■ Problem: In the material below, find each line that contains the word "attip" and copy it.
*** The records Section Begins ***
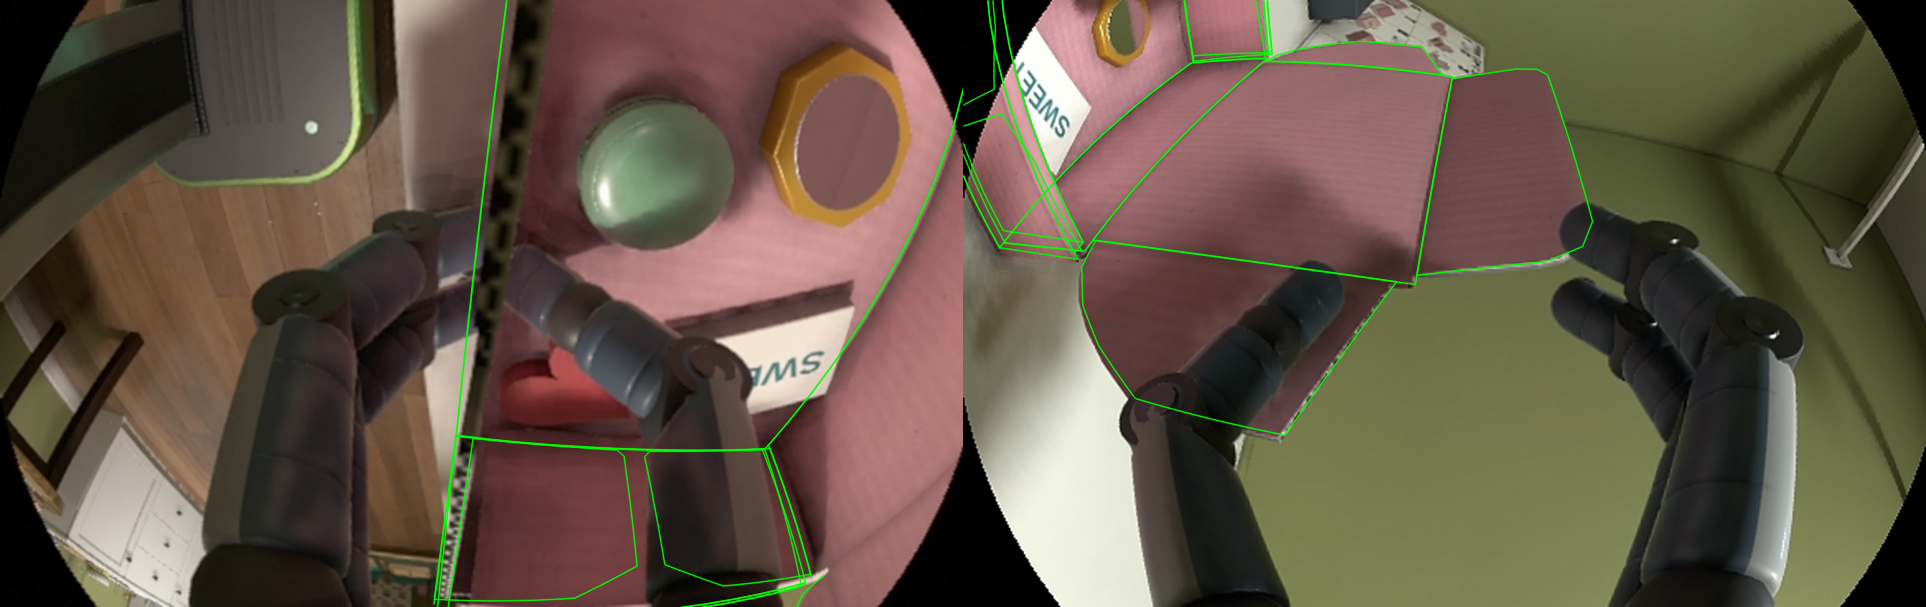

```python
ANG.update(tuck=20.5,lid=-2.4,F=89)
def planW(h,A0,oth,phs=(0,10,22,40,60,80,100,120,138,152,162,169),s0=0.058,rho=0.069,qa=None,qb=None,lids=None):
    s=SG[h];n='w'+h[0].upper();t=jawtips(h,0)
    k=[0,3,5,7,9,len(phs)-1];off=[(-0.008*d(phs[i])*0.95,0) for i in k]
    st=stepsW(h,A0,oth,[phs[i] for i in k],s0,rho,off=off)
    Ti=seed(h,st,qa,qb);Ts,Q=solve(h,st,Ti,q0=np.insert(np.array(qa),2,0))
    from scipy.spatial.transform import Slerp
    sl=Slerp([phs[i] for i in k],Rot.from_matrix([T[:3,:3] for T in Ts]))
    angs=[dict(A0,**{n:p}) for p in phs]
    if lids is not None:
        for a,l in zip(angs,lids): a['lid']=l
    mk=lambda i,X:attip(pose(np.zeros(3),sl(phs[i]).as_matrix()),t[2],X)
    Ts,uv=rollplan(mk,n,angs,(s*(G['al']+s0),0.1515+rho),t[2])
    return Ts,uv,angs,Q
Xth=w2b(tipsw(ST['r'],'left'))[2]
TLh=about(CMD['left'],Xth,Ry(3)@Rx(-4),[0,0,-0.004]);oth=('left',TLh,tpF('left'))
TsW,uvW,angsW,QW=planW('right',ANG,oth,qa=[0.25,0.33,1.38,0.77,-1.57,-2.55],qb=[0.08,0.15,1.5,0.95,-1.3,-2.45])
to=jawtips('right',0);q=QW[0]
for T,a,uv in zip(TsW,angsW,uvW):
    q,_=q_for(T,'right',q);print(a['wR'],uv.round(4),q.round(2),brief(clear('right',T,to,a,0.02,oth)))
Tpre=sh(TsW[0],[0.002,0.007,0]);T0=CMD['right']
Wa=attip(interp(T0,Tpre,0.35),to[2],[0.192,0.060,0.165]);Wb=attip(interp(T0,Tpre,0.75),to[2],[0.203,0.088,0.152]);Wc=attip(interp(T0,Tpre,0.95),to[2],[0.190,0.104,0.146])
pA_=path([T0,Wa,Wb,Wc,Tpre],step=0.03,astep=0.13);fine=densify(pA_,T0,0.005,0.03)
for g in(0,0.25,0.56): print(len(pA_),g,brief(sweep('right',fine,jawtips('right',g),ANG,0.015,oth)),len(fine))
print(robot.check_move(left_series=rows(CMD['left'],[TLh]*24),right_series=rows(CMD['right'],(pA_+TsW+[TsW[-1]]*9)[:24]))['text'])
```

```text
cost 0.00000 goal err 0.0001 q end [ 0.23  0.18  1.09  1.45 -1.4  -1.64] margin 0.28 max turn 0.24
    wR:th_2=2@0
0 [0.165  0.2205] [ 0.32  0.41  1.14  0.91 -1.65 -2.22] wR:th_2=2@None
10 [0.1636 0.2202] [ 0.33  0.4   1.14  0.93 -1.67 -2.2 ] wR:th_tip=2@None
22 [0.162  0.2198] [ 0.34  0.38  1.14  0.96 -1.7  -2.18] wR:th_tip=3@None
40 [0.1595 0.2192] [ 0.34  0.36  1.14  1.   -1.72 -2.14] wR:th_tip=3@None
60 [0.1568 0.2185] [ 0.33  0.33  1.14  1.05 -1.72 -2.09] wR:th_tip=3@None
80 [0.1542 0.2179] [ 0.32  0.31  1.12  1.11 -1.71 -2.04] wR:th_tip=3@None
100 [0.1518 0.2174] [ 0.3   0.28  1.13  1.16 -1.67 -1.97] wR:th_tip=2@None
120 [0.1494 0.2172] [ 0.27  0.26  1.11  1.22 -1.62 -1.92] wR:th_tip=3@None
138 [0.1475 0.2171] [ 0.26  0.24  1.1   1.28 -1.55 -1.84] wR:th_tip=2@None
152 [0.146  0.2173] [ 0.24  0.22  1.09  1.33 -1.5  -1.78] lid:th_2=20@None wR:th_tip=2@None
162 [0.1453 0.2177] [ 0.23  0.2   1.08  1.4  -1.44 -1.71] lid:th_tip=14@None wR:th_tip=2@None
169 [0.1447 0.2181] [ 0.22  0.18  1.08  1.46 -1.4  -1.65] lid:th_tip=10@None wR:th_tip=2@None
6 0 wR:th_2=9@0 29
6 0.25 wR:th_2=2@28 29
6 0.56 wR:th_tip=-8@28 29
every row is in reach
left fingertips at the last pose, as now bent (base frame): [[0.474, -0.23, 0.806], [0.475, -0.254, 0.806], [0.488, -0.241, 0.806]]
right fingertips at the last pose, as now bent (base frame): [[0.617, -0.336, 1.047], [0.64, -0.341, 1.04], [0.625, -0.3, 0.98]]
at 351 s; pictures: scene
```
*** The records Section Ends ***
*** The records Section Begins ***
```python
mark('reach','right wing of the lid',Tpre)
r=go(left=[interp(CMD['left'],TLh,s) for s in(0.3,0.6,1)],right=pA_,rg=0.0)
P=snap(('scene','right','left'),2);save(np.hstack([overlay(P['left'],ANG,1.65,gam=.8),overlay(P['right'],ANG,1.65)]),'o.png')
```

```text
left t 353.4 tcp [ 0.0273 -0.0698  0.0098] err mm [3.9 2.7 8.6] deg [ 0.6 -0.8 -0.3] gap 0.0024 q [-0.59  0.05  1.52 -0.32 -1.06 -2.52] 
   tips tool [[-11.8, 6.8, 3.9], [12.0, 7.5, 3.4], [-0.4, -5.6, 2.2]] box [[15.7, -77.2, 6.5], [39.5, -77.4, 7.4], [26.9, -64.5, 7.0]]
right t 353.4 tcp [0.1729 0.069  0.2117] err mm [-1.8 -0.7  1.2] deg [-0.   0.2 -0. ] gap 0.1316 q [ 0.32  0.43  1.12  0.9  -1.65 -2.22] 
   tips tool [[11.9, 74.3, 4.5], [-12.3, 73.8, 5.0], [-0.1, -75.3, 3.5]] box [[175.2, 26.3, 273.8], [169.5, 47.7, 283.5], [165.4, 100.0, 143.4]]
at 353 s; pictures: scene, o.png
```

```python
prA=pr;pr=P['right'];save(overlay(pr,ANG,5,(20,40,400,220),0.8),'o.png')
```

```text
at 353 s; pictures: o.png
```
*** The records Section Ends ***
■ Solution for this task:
    mk=lambda i,X:attip(pose(np.zeros(3),sl(phs[i]).as_matrix()),t[2],X)
Wa=attip(interp(T0,Tpre,0.35),to[2],[0.192,0.060,0.165]);Wb=attip(interp(T0,Tpre,0.75),to[2],[0.203,0.088,0.152]);Wc=attip(interp(T0,Tpre,0.95),to[2],[0.190,0.104,0.146])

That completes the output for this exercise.